Most roller coaster loops are not circular in shape. A commonly used shape is the clothoid loop, which resembles an inverted tear drop and allows for less intense G-forces throughout the element for the rider. The use of this shape was pioneered in 1976 on The New Revolution at Six Flags Magic Mountain, by Werner Stengel of leading coaster engineering firm Ing.-Büro Stengel GmbH.

On the way up, from the bottom to the top of the loop, gravity is in opposition to the direction of the cars and will slow the train. The train is slowest at the top of the loop. Once beyond the top, gravity helps to pull the cars down around the bend. If the loop's curvature is constant, the rider is subjected to the greatest force at the bottom. If the curvature of the track changes suddenly, as from level to a circular loop, the greatest force is imposed almost instantly . Gradual changes in curvature, as in the clothoid, reduce the force maximum (permitting more speed) and allow the rider time to cope safely with the changing force.

This "gentling" runs somewhat contrary to the coaster's raison d'être. Schwarzkopf-designed roller coasters often feature near-circular loops (in case of Thriller even without any reduction of curvature between two almost perfectly circular loops) resulting in intense rides—a trademark for the designer.

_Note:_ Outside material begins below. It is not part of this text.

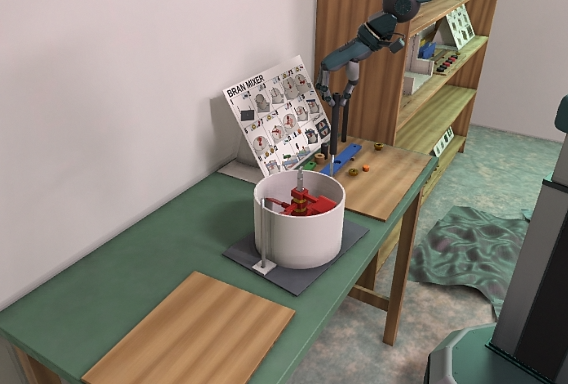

It is rare for a roller coaster to stall in a vertical loop, although this has happened before. The Psyké Underground coaster (then known as Sirocco) at Walibi Belgium once stranded riders upside-down for several hours. The design of the trains and the rider restraint system (in this case, a simple lap bar) prevented any injuries from occurring, and the riders were removed with the use of a cherry picker. A similar incident occurred on Demon at Six Flags Great America.